Summary
In Williams v. Continental Life Ins. Co. of St. Louis, Mo. (La.App.), 149 So. 150, decided on June 15, 1933 by still another district court of appeal of Louisiana, Standard Provision 3 of the policy there in question was identical with that in the instant case and it constituted the sole defense of the insurance company to the claim of the insured.
Summary of this case from Leon v. Mutual Benefit H. A. Ass'nOpinion
No. 4526.
June 30, 1933. Rehearing Denied July 15, 1933.
Appeal from First Judicial District Court, Parish of Caddo; Robert Roberts, Judge.
Action by Herman Williams against the Continental Life Insurance Company of St. Louis, Mo. From a judgment for plaintiff, defendant appeals.
Reversed, and plaintiff's demands rejected.
Irion Switzer and C.B. Emery, all of Shreveport, for appellant.
John G. Gibbs, of Shreveport, for appellee.
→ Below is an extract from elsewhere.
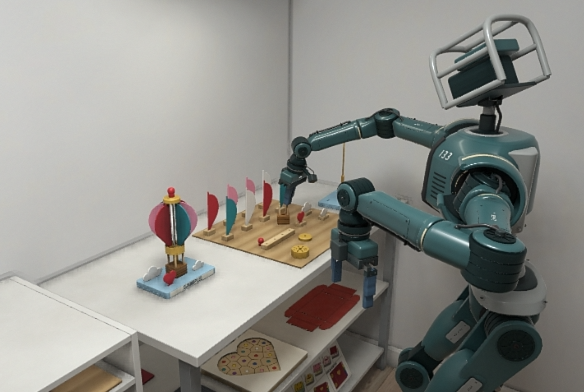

On October 3, 1931, plaintiff secured with the defendant company a sick and accident policy, and paid the premium of $2.45, which paid the policy up until November 1, 1931, at which time a like amount was due to extend the policy for another month. Plaintiff failed to pay the second premium until November 7, 1931, which premium was accepted by defendant. On November 21, 1931, plaintiff was visited by a doctor who made a certificate to the illness of plaintiff, and in that certificate stated that the illness was first contracted three or four days before November 21, 1931. Plaintiff demanded sick benefits, under the provisions of the policy, covering a period of nine weeks at $10 per week, which demand was refused by defendant. He then filed this suit praying for double the amount due for sickness, plus 20 per cent. for penalties and $250 for attorney's fees, all because of the arbitrary refusal of the defendant to pay the sick benefits provided for in said policy.
Defendant denied owing plaintiff anything, under the provisions of the policy.
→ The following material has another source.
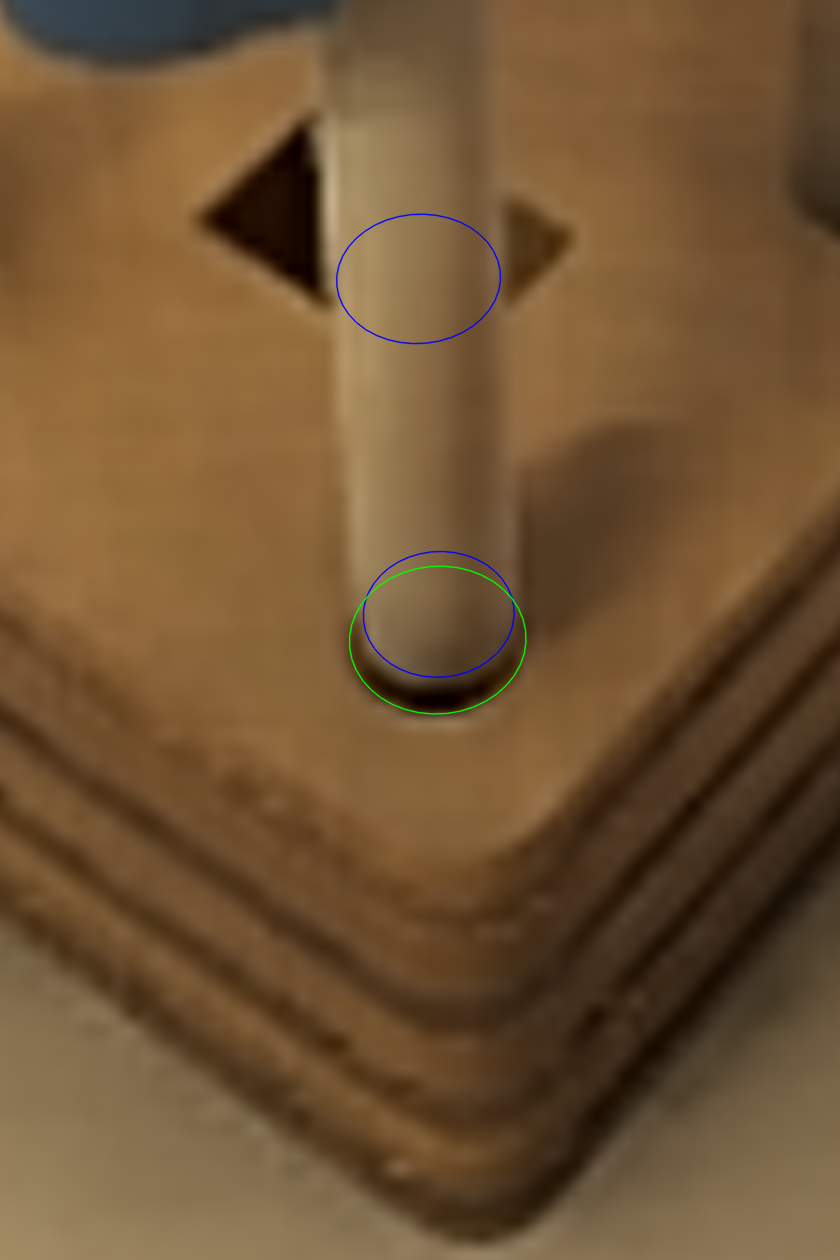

The lower court awarded plaintiff double the amount due for eight weeks' sickness, plus $50 attorney's fees, and defendant has appealed.
The defense is based upon the following provision in the policy, under the heading, "Miscellaneous Provisions" (J): "The payment of a past due monthly premium shall not continue this insurance in force beyond the first day of the succeeding month"; and under section 3, heading, "Standard Provisions," which reads as follows: "If default be made in the payment of the agreed premium for this policy, the subsequent acceptance of a premium by the Company or by any of its duly authorized agents shall reinstate the policy but only to cover accidental injury thereafter sustained and such sickness as may begin more than ten days after the date of such acceptance."
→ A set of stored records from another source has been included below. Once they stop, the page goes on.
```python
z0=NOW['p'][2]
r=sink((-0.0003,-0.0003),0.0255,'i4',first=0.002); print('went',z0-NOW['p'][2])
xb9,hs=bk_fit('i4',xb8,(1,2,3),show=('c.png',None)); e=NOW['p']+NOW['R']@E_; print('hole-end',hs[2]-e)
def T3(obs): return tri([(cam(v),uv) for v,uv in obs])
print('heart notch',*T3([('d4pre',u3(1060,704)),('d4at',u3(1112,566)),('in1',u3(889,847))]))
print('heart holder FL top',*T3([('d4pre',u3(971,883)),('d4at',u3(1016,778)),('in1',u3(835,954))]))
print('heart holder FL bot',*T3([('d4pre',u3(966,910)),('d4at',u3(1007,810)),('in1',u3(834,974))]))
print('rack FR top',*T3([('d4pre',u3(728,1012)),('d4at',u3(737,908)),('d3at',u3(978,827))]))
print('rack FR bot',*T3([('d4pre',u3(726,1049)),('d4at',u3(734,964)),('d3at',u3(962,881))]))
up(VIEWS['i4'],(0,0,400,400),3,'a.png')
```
There is no contention made by plaintiff that this provision of the policy is not binding and enforceable, and the courts of this state have held such a provision to be enforceable between the insurer and the insured. Richardson v. American National Insurance Company, 18 La. App. 468, 137 So. 370.
This being true, the only question for determination is when plaintiff's sickness began. The policy lapsed for nonpayment of premium on November 1, 1931, and was reinstated on November 7, 1931, by the acceptance of the monthly premium by defendant, and, under the above-quoted provision of the policy, defendant was not liable for sick benefits unless the sickness began more than ten days after November 7, 1931. The doctor in his certificate says the sickness began three or four days before November 21, 1931. The plaintiff testified in answer to questions propounded by his attorney that his sickness began exactly two weeks before he called in the doctor on November 21, which would make the date of the beginning of his sickness on the very day that he was reinstated. This is the only evidence on this point in the record, and is, we think, binding on the plaintiff, and clearly takes his claim out of the provisions of the policy requiring the payment of sick benefits. His sickness began within less than ten days after the policy was reinstated, and he cannot recover.
The judgment of the lower court is incorrect, and it is therefore ordered, adjudged, and decreed that the judgment of the lower court be reversed and the demands of plaintiff rejected. This suit was filed under the statute (Act No. 156 of 1912, as amended by Act No. No. 260 of 1918), authorizing the filing and prosecution of suits in forma pauperis, and plaintiff therefore cannot be adjudged to pay the costs of court.